Под вознесшимся в тень небосводом шелушащихся херувимов коты перешли на бег. Колонны, сходящиеся в зябкой перспективе, стали для них столбовой дорогой. Трапезная распахнула свои безмолвные пустоши. Коты бежали по каменным плитам. По коридору с растрескавшейся штукатуркой. Одна пустая комната за другой — зала за залой, галерея за галереей, глубина за глубинами — пока акры серой кухни не разлеглись перед ними. Колоды для рубки мяса, печи и вертела стояли, недвижные, как алтари, посвященные мертвым. Далеко внизу под искривленными балками плыли коты белою лентой. В неторопливом течении их не было неуверенности. Хвост белой колонны исчез, и кухня вновь стала голой, как пещера на склоне лунной горы. Холодными лестницами коты поднялись на верхний этаж.

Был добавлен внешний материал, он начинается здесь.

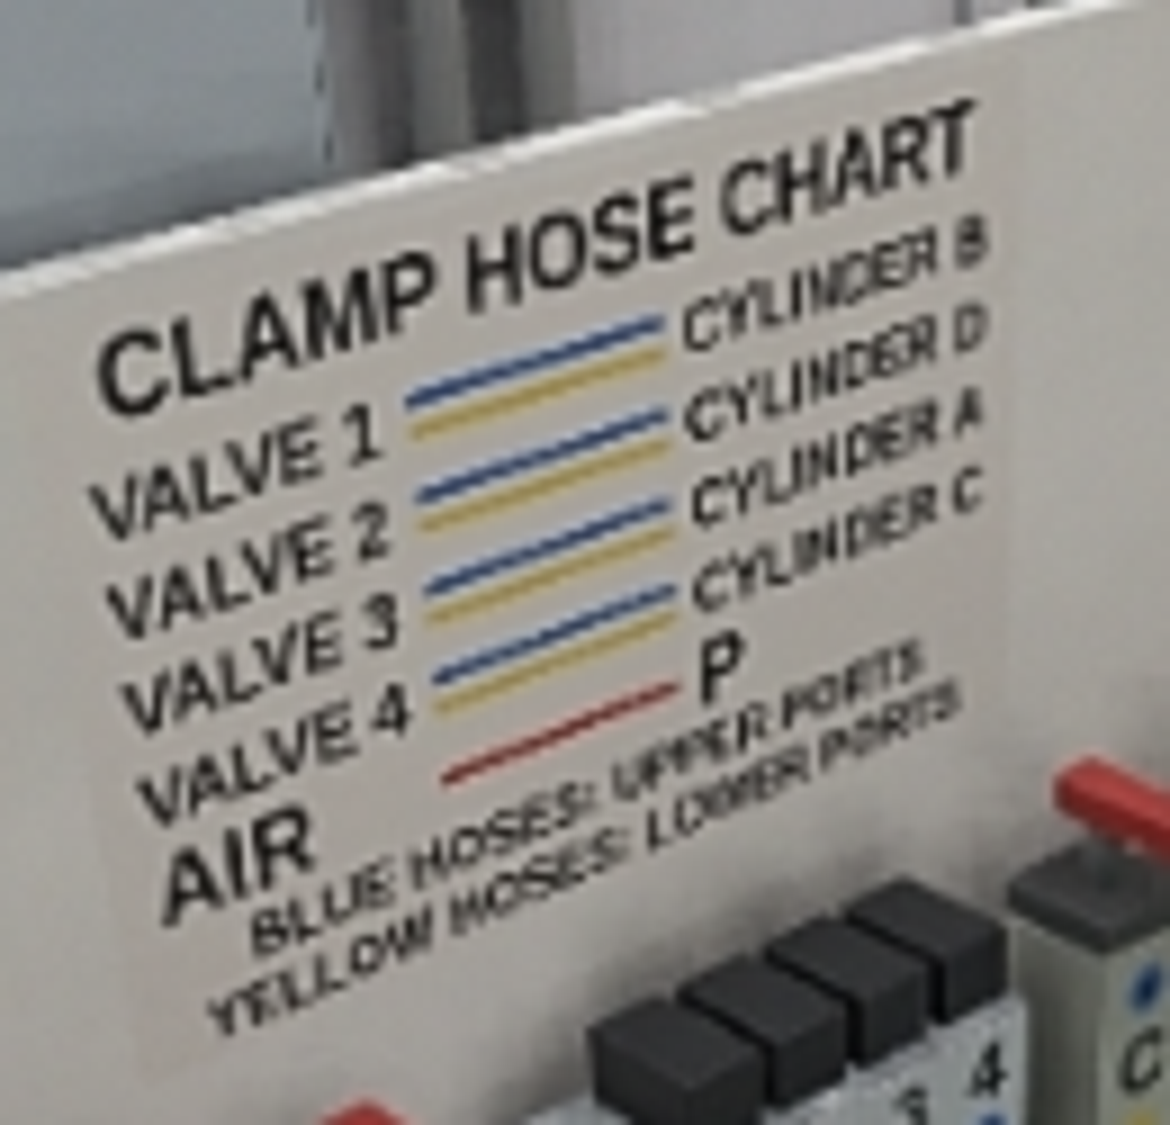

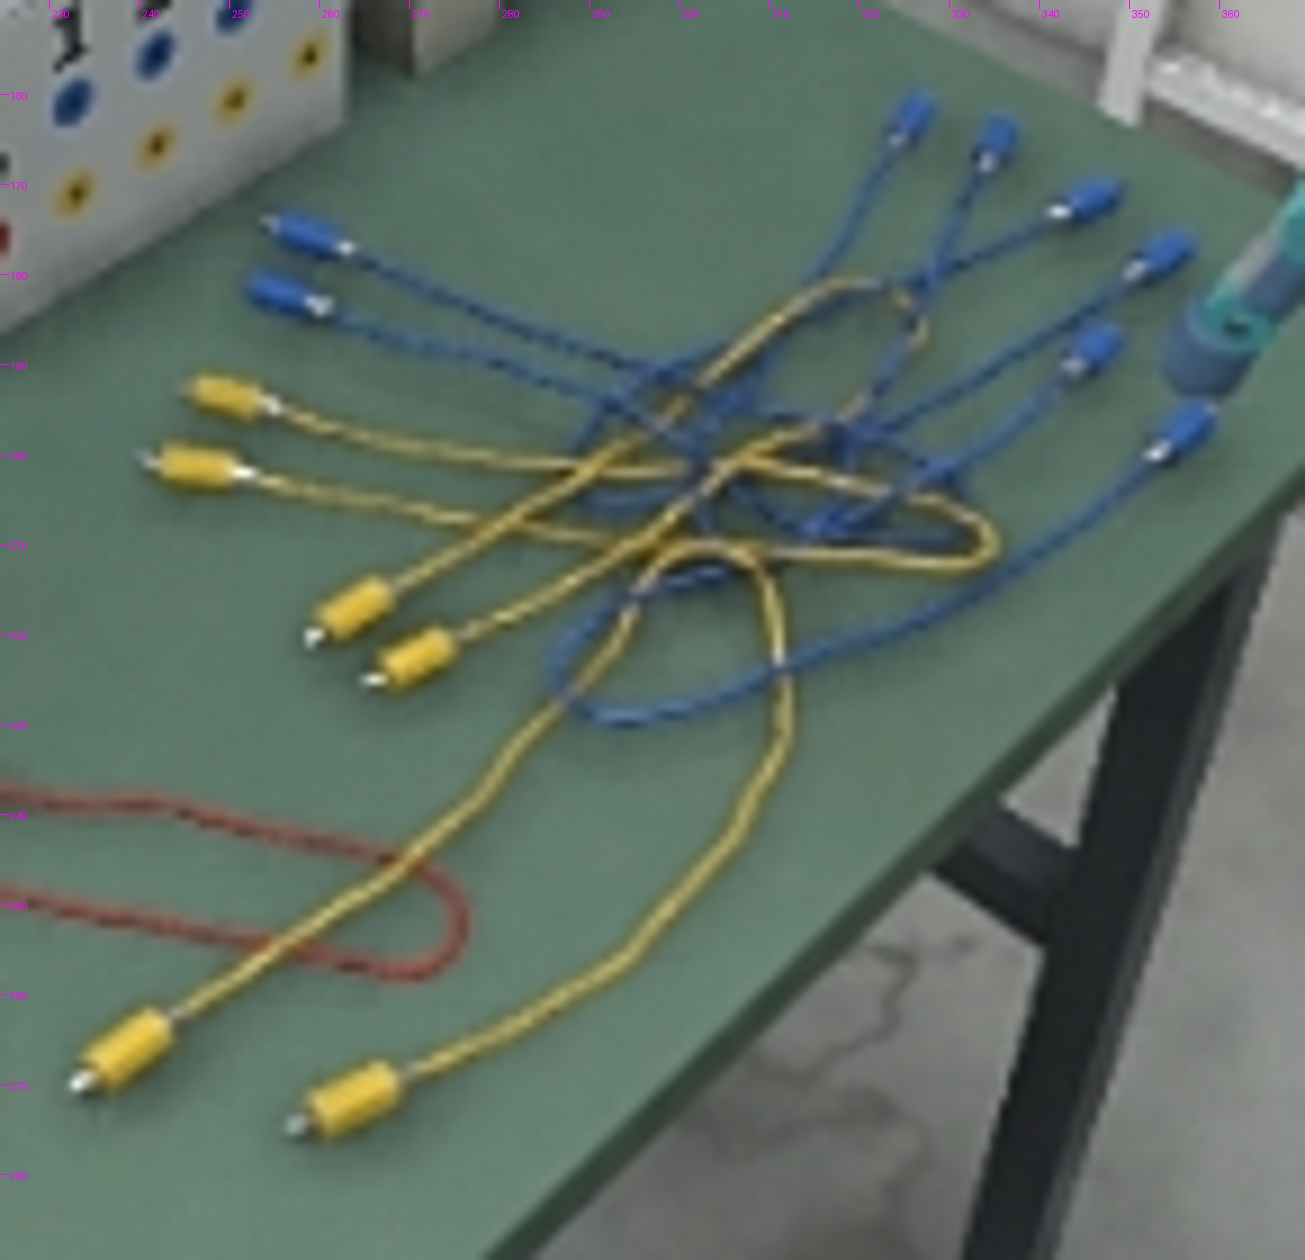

Куда она делась? Сквозь скучный полусвет тысячи зияний бежали они, с глазами, светящимися, как луны. Вверх по витым лестницам и вновь в другие миры, торя тропу в полуденных сумерках. Им не удавалось учуять ни шевеления, ни вибрации — она исчезла.
Но бег их не прерывался. Лига за лигой, спорой, неторопливой пробежкой. Вот промелькнула оловянная комната, за нею бронзовая, следом железная. По обеим сторонам от них скользнуло оружие — скользнули проходы — по обеим сторонам, — но ни единого живого дыхания не смогли они отыскать в Горменгасте.